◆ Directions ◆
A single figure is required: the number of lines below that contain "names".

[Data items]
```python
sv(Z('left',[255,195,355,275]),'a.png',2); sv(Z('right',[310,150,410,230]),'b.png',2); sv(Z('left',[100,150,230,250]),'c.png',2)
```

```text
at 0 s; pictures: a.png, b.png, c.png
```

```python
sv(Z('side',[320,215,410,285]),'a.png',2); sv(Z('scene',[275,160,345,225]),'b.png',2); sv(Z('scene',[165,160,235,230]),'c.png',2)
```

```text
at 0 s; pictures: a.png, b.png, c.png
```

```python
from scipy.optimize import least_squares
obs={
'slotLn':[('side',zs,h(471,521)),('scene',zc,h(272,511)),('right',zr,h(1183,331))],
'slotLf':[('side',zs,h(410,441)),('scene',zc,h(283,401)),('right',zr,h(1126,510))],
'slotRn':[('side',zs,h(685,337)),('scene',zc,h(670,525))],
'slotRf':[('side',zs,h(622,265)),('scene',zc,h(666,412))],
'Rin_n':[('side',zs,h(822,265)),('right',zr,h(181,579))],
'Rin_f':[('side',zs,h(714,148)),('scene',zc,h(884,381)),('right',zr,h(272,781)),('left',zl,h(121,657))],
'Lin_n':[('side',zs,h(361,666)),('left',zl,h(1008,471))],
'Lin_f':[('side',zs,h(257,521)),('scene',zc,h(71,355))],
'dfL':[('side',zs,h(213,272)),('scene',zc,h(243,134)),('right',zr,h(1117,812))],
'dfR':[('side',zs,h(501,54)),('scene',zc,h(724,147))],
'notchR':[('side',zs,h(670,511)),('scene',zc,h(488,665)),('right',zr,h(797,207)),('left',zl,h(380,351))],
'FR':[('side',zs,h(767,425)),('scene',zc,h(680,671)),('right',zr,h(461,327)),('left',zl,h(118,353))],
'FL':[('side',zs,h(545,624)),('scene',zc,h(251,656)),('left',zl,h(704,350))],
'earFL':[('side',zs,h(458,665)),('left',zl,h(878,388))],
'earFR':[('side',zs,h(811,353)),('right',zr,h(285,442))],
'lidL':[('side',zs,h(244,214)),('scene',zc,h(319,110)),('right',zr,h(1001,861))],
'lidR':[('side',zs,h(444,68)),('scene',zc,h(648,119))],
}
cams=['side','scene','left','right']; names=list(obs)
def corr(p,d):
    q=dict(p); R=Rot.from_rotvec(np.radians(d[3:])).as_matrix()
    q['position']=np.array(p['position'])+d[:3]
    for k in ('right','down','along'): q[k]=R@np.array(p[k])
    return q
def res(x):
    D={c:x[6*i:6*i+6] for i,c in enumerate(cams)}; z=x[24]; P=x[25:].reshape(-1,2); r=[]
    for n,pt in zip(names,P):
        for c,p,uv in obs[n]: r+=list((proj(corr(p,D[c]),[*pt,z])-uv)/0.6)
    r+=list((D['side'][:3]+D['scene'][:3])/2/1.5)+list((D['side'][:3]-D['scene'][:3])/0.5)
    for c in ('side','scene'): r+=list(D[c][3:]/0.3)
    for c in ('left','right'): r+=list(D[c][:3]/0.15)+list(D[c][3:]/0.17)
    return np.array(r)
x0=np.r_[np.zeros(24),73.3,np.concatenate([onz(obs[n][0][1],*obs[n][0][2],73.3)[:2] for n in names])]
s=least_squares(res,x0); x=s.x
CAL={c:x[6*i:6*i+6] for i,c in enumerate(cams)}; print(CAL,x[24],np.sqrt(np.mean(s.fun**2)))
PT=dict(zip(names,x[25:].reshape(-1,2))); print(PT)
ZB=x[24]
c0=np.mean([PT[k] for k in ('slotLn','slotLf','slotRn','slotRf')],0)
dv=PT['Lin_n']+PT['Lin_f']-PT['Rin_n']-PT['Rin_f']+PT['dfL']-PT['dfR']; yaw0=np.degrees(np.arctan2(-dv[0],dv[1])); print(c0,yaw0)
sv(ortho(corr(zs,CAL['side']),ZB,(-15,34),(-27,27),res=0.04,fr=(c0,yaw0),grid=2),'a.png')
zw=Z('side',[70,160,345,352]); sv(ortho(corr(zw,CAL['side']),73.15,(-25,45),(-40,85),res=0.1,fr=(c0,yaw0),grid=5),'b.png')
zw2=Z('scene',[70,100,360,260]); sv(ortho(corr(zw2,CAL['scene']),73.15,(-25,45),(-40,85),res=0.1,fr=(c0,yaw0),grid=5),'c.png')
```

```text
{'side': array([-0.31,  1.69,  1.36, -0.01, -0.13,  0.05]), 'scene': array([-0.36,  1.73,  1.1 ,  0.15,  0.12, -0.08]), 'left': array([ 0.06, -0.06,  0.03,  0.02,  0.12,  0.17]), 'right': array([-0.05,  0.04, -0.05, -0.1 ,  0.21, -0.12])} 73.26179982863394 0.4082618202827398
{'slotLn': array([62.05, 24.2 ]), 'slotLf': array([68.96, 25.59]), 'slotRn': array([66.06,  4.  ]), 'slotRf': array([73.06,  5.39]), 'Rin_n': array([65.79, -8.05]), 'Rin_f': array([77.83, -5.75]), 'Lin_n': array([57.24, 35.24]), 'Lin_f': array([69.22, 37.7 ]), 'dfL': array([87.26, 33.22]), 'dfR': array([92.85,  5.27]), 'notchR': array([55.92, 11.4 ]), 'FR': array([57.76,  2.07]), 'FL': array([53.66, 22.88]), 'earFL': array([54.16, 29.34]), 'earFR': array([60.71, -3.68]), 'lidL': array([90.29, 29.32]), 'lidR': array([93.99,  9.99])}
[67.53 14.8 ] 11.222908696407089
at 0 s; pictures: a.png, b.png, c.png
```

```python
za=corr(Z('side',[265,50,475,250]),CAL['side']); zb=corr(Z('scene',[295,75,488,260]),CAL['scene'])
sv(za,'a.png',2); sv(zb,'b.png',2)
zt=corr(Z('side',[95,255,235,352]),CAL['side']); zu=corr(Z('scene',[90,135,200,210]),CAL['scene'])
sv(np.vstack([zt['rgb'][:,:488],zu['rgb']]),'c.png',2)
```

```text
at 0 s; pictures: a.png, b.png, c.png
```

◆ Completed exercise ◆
4